Frammenti di geoscienze: la Foresta Fossile di Dunarobba
Dopo la foresta fossile in Arizona, un tesoro più “nostrano”. Vi presentiamo la Foresta Fossile di Dunarobba, in provincia di Terni, nel territorio del comune di Avigliano Umbro.
La Foresta Fossile venne alla luce verso la fine degli anni ’70 del XX secolo, all’interno di una cava di argilla destinata alla fabbricazione di mattoni per l’edilizia. Al momento dello scavo alcuni tronchi raggiungevano i 10 m di altezza. Si stima che la densità originaria dei tronchi fosse di 43 alberi per ettaro. Attualmente la foresta è costituita da circa 40 tronchi fossili di alberi in posizione di vita, con diametro medio di circa 2 m ed altezza media di circa 4 m.
I tronchi rappresentano individui di un’unica specie di conifera estinta: la Taxodioxylon gypsaceum, appartenente alla famiglia delle Taxodiaceae, che presenta affinità anatomiche con la sequoia della California (Sequoia sempervirens) e il Glyptostrobus, una specie attualmente presente nella Cina sud-orientale ed in Vietnam.
Dal 1988 la zona è sotto tutela e vincolo che vieta l’estrazione di argilla in loco. I tronchi sono stati riparati da strutture provvisorie con tettoie in lamiera che però non hanno un adeguato ruolo sia sotto il profilo visivo che pratico.
Infatti, i tronchi sono ancora lignei poiché hanno subito una fossilizzazione per mummificazione che non ha alterato la natura stessa del legno. I tronchi perciò sono ancora facilmente attaccabili da agenti meteorici esterni e biologici, dunque soggetti a disgregazione e decomposizione.
Ancora in gran parte sepolta dal sedimento, questa antica foresta, che risale a oltre 2.5 milioni di anni fa (Pliocene medio), indica condizioni ambientali sostanzialmente diverse da quelle attuali, caratterizzate anche da un clima sensibilmente più caldo.
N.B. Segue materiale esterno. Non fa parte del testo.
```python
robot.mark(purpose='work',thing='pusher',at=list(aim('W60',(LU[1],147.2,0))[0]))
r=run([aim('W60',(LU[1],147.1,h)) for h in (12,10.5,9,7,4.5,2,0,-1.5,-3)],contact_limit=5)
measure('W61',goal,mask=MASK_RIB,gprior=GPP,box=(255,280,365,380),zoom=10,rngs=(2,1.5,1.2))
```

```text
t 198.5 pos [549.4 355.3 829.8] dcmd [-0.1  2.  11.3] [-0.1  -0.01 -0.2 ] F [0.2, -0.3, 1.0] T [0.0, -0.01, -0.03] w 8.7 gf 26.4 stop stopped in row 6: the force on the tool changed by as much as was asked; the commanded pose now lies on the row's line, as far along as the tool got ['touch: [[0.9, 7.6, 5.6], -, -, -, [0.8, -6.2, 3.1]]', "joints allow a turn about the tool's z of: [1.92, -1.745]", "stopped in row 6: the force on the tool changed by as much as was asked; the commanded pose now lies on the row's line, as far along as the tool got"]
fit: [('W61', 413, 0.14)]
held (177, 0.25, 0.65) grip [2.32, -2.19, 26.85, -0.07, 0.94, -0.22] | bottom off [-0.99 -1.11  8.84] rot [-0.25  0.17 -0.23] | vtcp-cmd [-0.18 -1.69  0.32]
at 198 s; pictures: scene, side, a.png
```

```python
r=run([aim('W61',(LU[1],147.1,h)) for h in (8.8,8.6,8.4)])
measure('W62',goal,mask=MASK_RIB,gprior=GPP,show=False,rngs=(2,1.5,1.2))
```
La foresta fossile di Dunarobba si è sviluppata in una zona paludosa costiera sulle rive del ramo occidentale del Lago Tiberino, un ampio lago a forma di Y rovesciata che aveva il vertice a N nei pressi di Città di Castello, e che all’altezza di Perugia poi si divideva in due rami meridionali: quello orientale correva lungo la presente valle di Foligno-Spoleto, mentre quello occidentale si spingeva verso Todi fino all’altezza di Amelia e San Gemini. La porzione occidentale del Lago Tiberino era anche la più profonda, e si stima che la profondità dell’acqua raggiungesse circa 1500 metri.
La conservazione dei tronchi in posizione di vita e il mantenimento pressoché totale delle caratteristiche del legno originario, sono ascrivibili ad un seppellimento continuo e graduale degli alberi nel sedimento argilloso. Queste fenomeno comportava condizioni conservative e riducenti che proteggevano la sostanza lignea dall’attacco di funghi e batteri e prevenivano la circolazione di fluidi mineralizzanti.
Le particolari caratteristiche di questo sito paleontologico lo rendono un monumento naturalistico unico al mondo e di grande rilevanza scientifica.
L’attività tettonica successiva, che ha portato al formarsi della catena degli Appennini ha determinato l’innalzamento dell’intera area umbra, inclinando la zona di Avigliano verso est, coinvolgendo tutti i sedimenti preesistenti ed il loro contenuto, compresi i tronchi.
Le foto mostrano l’area protetta della foresta fossile alla fine di Ottobre 2011.